I picked this up at university. I majored in aerospace engineering with a focus on aero-engine design. The thing about jet engines is that everything affects everything, and studying it really helped me develop three habits: decompose the system, define clean interfaces, and always look out for coupling effects.
It is true that AI tools are getting more capable, e.g. we got better coding assistants, more effective RAG pipelines, or LLMs that can handle longer context, but most of the advancements happen in narrow slices. Instead of always chasing the hottest tool and trying to incorporate it somehow in my existing work, systems thinking helps me put the big picture front and center. For an LLM application, I would always start by sketching the components, determining interaction and inputs/outputs between the components, making sure checks and guardrails are added, and then swapping components as tools improve.
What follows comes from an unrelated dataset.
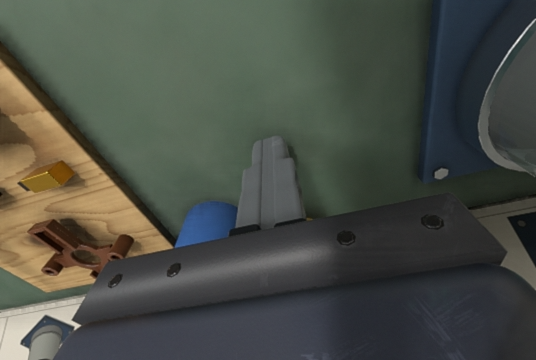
In fact, building LLM applications reminds me a lot of designing jet engines: new technology comes and goes, but a solid system design compounds value.
If you zoom out, what part of data science or AI is changing too fast right now, and what part isn’t changing fast enough?
I think multi-agent AI systems are definitely one of the hottest fields that are moving very fast. We see fancy demos (be it coding assistant or research assistant) every now and then. New open-sourced frameworks that enable developers to efficiently build their own multi-agent applications also pop up constantly. All of this is exciting. But here is the thing: are we pushing out these complicated systems way faster than we understand how they’ll actually behave in practice?
That’s where I see the gap: the whole “assurance” layer around those multi-agent systems isn’t evolving fast enough. To address this challenge, we can (and probably should) treat those multi-agent systems just like any other industrial system. In the manufacturing industry, it is a common practice to adopt data-driven approaches to assist system design, control, condition monitoring, and fault analysis. This same approach could benefit multi-agent systems as well. For instance, how about we use Bayesian optimization to design the multi-agent architecture? How about using ML-based anomaly detection to monitor the agents’ performance and catch security threats?
The good news is there’s momentum building. We’re seeing observability platforms for LLMs, evaluation frameworks, etc., and they’re laying the groundwork for applying those industrial-grade, data-driven methods. I see a lot of opportunities in this space and that’s what gets me excited: the chance to bring the rigor of industrial systems to agentic AI and make those tools reliable and trustworthy.